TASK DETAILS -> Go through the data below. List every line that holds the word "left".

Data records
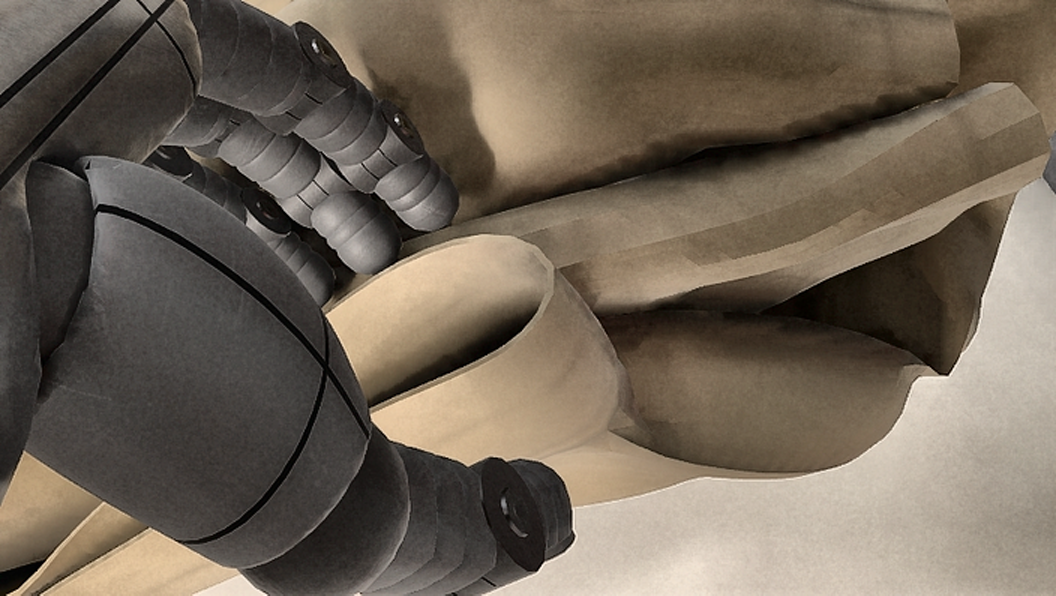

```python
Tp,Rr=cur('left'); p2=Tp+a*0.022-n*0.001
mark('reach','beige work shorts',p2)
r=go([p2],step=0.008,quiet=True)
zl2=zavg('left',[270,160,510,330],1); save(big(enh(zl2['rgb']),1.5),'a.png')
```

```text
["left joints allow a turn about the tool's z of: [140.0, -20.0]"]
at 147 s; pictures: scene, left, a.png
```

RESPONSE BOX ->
Tp,Rr=cur('left'); p2=Tp+a*0.022-n*0.001
zl2=zavg('left',[270,160,510,330],1); save(big(enh(zl2['rgb']),1.5),'a.png')
["left joints allow a turn about the tool's z of: [140.0, -20.0]"]
at 147 s; pictures: scene, left, a.png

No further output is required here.